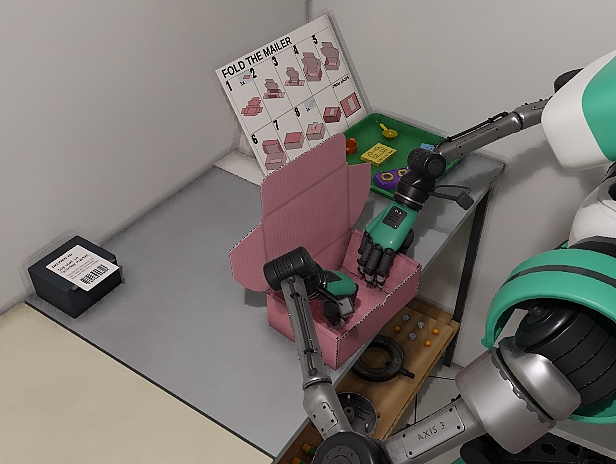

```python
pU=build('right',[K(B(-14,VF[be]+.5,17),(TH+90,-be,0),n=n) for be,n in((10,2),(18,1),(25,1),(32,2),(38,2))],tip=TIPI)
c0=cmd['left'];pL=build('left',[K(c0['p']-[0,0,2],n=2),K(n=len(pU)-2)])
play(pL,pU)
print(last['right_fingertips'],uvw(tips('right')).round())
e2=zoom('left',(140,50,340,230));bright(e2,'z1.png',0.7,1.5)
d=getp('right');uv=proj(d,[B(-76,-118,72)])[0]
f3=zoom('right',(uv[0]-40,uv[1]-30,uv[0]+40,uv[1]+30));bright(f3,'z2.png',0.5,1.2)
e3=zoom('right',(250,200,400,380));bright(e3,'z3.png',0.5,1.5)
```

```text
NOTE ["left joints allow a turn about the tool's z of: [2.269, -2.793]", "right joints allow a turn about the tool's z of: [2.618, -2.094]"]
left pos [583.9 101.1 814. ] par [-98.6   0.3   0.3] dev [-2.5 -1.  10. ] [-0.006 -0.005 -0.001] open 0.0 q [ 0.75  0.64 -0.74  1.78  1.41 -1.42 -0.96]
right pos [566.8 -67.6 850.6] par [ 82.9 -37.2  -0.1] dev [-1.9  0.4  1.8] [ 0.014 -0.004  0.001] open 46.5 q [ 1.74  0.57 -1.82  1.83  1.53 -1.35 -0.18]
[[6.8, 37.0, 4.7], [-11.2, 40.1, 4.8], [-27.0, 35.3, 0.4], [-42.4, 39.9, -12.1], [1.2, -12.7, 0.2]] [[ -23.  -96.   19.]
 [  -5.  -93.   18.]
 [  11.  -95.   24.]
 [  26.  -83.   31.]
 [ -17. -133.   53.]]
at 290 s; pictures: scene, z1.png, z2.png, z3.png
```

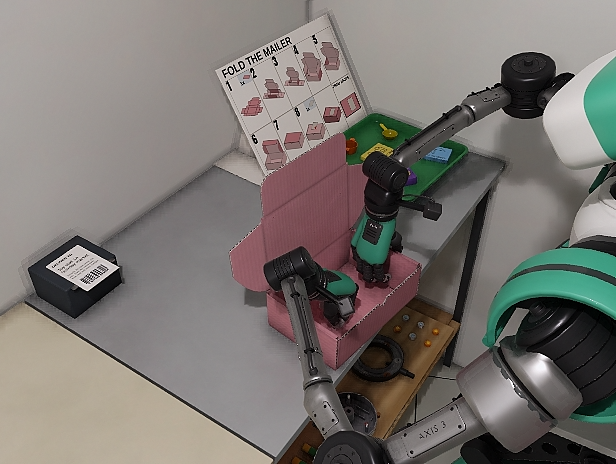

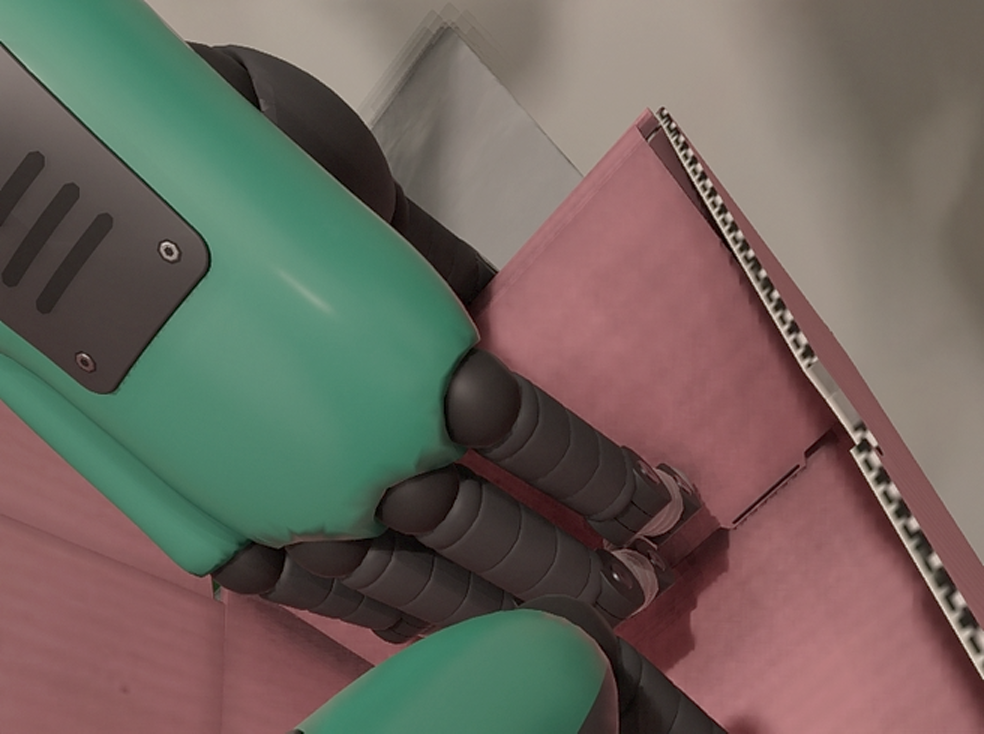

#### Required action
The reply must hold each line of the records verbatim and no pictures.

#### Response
```python
pU=build('right',[K(B(-14,VF[be]+.5,17),(TH+90,-be,0),n=n) for be,n in((10,2),(18,1),(25,1),(32,2),(38,2))],tip=TIPI)
c0=cmd['left'];pL=build('left',[K(c0['p']-[0,0,2],n=2),K(n=len(pU)-2)])
play(pL,pU)
print(last['right_fingertips'],uvw(tips('right')).round())
e2=zoom('left',(140,50,340,230));bright(e2,'z1.png',0.7,1.5)
d=getp('right');uv=proj(d,[B(-76,-118,72)])[0]
f3=zoom('right',(uv[0]-40,uv[1]-30,uv[0]+40,uv[1]+30));bright(f3,'z2.png',0.5,1.2)
e3=zoom('right',(250,200,400,380));bright(e3,'z3.png',0.5,1.5)
```

```text
NOTE ["left joints allow a turn about the tool's z of: [2.269, -2.793]", "right joints allow a turn about the tool's z of: [2.618, -2.094]"]
left pos [583.9 101.1 814. ] par [-98.6   0.3   0.3] dev [-2.5 -1.  10. ] [-0.006 -0.005 -0.001] open 0.0 q [ 0.75  0.64 -0.74  1.78  1.41 -1.42 -0.96]
right pos [566.8 -67.6 850.6] par [ 82.9 -37.2  -0.1] dev [-1.9  0.4  1.8] [ 0.014 -0.004  0.001] open 46.5 q [ 1.74  0.57 -1.82  1.83  1.53 -1.35 -0.18]
[[6.8, 37.0, 4.7], [-11.2, 40.1, 4.8], [-27.0, 35.3, 0.4], [-42.4, 39.9, -12.1], [1.2, -12.7, 0.2]] [[ -23.  -96.   19.]
 [  -5.  -93.   18.]
 [  11.  -95.   24.]
 [  26.  -83.   31.]
 [ -17. -133.   53.]]
at 290 s; pictures: scene, z1.png, z2.png, z3.png
```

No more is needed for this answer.